リレー記録中にAスロットのSDカードを抜くのはアリ?先輩カメラマンに教わったプロの安全運用ルール
2026/08/06
ワンオペや長時間のイベント撮影で大活躍する、カメラの「リレー記録機能」。
デュアルスロットのカメラでスロットAが一杯になると、自動でスロットBに切り替わって連続撮影してくれる頼もしい機能ですよね。

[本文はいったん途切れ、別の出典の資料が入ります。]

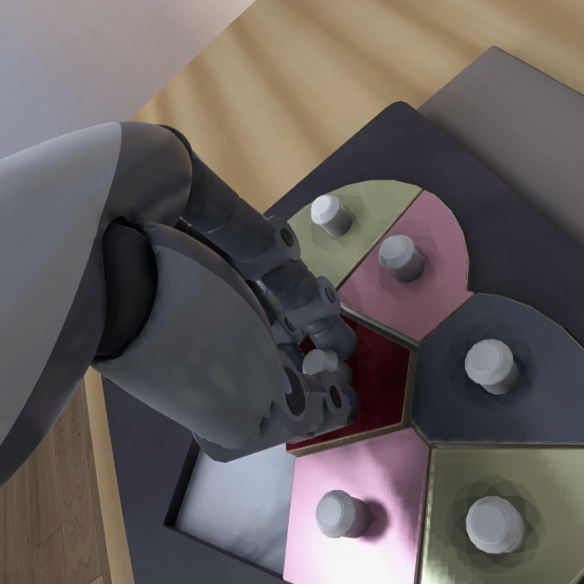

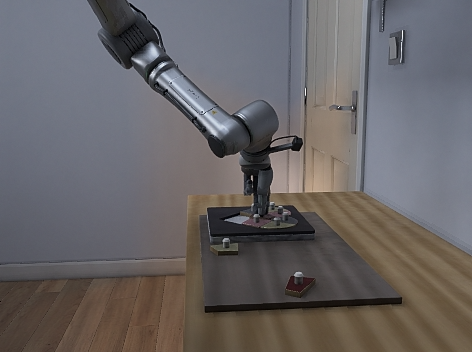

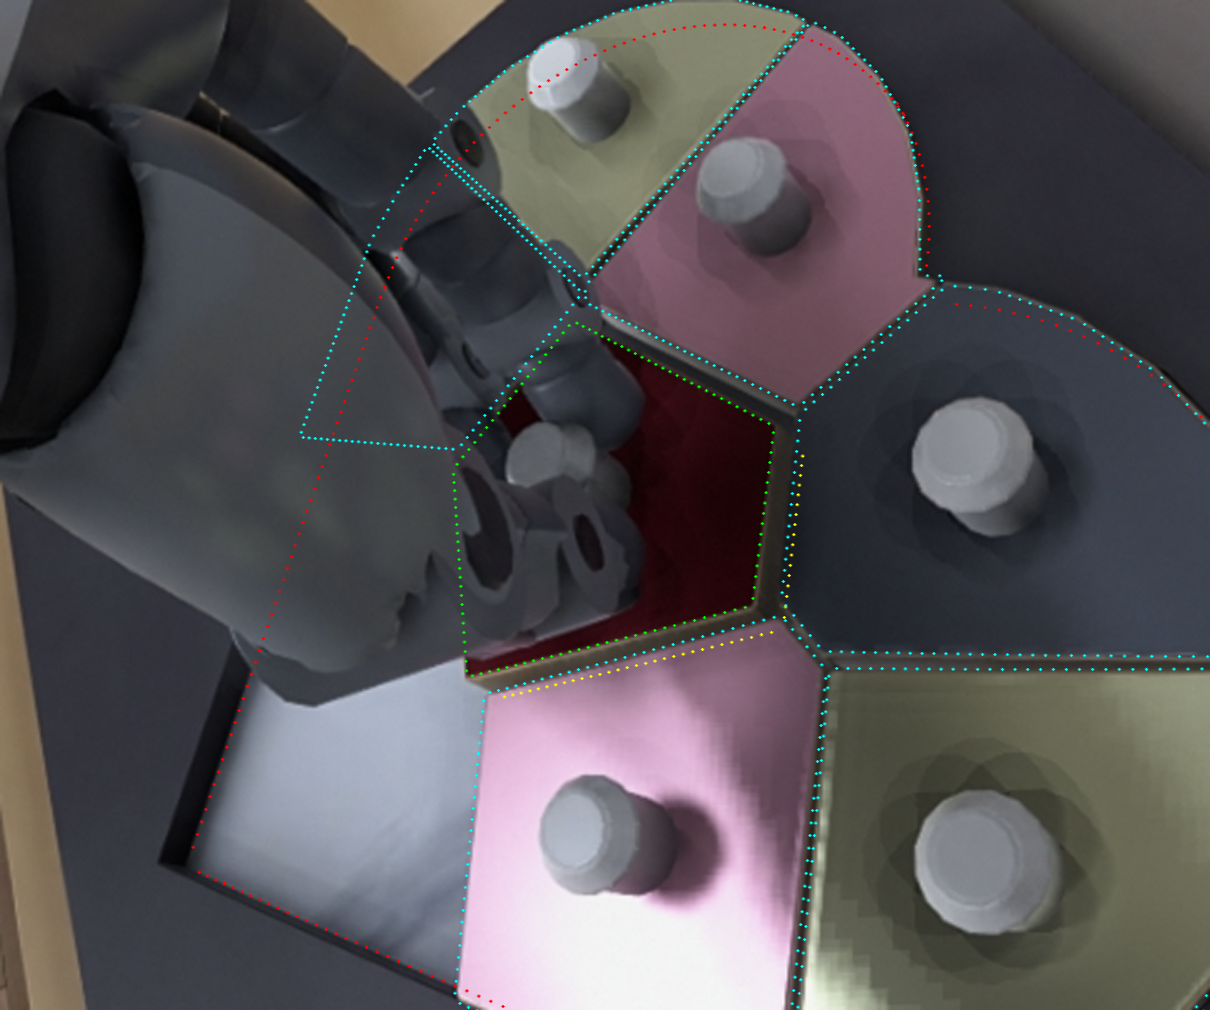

先日、撮影の現場でふと疑問に思い、経験豊富な先輩カメラマンにこんな質問をしてみました。
「リレー記録でBスロットに切り替わったら、その隙にAスロットのSDカードを抜いてPCにデータ転送を始めても大丈夫ですか?」
カメラの仕様的には「ホットスワップ(電源を入れたままの抜き差し)」に対応している機種がほとんどだし、機能としては問題ないはず……。そう思って聞いたのですが、先輩からの答えは一蹴でした。

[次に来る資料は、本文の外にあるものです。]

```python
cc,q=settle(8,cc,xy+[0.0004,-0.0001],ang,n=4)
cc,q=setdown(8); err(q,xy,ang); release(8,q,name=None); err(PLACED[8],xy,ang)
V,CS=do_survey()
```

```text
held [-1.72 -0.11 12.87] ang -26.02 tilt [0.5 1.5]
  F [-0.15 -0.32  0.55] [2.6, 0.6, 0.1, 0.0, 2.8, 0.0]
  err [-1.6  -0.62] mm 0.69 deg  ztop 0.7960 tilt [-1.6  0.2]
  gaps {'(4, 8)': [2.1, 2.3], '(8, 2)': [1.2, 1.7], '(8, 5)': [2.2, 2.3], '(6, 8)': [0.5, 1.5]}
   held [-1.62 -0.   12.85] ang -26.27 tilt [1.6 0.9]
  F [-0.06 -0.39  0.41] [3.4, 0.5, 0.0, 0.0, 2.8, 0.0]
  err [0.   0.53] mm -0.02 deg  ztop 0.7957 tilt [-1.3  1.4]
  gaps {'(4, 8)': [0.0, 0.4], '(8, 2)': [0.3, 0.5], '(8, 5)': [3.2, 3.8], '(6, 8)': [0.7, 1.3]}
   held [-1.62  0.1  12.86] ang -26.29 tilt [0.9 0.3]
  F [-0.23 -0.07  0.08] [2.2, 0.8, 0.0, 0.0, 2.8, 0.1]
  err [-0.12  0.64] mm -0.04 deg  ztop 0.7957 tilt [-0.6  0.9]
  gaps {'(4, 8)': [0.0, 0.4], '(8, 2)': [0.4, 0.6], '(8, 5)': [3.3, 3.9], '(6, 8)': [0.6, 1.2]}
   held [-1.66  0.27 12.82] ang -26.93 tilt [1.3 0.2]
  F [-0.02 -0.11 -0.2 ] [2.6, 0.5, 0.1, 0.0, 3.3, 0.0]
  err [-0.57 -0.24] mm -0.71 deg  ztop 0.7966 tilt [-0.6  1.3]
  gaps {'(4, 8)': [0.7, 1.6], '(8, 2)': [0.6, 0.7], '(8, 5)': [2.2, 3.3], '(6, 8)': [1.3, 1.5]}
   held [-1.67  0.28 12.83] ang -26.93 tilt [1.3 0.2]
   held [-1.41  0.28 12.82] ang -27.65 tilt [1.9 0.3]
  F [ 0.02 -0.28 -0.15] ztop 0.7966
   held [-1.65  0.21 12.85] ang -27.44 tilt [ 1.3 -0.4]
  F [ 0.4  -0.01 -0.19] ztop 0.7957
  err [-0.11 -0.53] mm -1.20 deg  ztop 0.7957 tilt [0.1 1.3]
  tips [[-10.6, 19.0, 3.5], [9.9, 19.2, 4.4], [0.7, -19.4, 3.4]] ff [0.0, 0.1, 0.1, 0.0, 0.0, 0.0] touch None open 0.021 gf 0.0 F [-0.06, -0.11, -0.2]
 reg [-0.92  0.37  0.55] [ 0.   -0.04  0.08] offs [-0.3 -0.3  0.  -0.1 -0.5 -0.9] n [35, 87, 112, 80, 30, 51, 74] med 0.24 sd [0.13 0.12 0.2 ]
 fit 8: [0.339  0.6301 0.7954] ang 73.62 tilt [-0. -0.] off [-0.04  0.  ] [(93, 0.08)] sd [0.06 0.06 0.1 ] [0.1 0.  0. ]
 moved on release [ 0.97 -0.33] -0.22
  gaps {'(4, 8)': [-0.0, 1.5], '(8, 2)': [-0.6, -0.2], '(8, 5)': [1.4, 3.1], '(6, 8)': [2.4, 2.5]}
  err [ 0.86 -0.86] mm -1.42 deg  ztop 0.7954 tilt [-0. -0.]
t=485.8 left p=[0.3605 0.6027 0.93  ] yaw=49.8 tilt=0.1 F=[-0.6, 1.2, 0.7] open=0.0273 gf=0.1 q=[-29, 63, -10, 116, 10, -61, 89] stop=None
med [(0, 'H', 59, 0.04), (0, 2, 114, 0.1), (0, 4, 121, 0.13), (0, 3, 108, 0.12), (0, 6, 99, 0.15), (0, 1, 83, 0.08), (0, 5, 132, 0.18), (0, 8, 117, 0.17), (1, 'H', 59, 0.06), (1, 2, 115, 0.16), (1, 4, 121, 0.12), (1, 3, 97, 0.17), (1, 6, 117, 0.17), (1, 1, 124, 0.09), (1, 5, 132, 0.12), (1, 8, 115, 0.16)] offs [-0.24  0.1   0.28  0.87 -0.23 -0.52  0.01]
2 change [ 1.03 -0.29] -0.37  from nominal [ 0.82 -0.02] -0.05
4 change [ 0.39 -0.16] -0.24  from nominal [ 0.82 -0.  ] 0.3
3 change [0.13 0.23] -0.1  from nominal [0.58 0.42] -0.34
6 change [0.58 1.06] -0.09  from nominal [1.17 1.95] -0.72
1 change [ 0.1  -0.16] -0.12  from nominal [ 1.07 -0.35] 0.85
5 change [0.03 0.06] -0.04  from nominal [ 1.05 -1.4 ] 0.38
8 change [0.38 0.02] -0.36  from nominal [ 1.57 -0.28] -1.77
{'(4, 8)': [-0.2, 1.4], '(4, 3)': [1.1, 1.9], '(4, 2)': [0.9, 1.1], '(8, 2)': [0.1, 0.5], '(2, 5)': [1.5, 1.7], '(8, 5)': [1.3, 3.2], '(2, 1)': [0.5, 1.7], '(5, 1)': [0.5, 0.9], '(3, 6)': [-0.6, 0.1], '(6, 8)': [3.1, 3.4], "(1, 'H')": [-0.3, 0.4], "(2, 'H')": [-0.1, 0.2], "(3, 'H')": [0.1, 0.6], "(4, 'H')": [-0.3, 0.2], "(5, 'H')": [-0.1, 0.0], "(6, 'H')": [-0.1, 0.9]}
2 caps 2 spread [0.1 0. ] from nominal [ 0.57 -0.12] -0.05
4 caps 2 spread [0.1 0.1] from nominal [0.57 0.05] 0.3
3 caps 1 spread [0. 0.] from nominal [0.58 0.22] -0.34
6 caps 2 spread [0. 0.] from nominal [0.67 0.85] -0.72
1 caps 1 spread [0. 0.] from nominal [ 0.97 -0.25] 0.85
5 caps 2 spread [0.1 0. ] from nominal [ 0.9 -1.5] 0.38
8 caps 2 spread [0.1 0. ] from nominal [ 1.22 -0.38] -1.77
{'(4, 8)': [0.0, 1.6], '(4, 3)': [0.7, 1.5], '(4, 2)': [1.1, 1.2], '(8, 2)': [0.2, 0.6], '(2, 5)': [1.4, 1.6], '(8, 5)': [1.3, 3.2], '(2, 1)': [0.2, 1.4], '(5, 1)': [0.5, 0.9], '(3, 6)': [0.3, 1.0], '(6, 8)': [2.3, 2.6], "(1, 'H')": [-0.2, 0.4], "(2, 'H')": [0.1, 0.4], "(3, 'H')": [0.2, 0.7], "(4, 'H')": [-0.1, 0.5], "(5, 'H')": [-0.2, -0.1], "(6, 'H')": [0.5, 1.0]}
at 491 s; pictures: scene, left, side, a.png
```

「機能としては問題なくても、現場では絶対にやっちゃダメだよ」
今回は、先輩カメラマンから教わった「なぜ抜いてはいけないのか」という理由と、プロの撮影現場における安全運用の考え方について詳しくお伝えします!
「機能上はOK」でも抜いてはいけない最大の理由
先輩が言っていた理由は、拍子抜けするほどシンプルでした。
「今まさに録画している『Bスロット』を、間違えて抜いちゃうからだよ」
カメラのシステムとしては、スロットAのカードを抜いても録画はスロットBで問題なく継続されます。しかし、問題なのはカメラの機能ではなく、扱う人間のミス(ヒューマンエラー)です。
撮影現場は常にバタバタしていて、現場の空気感や予期せぬトラブルで頭が一杯になることも少なくありません。
焦っているときや集中力が切れてきたタイミングで、「えっと、抜くのはAだっけ?Bだっけ?」と一瞬パニックになり、現在進行形で書き込み中のスロットBを抜いてしまうリスクがどうしても発生してしまうのです。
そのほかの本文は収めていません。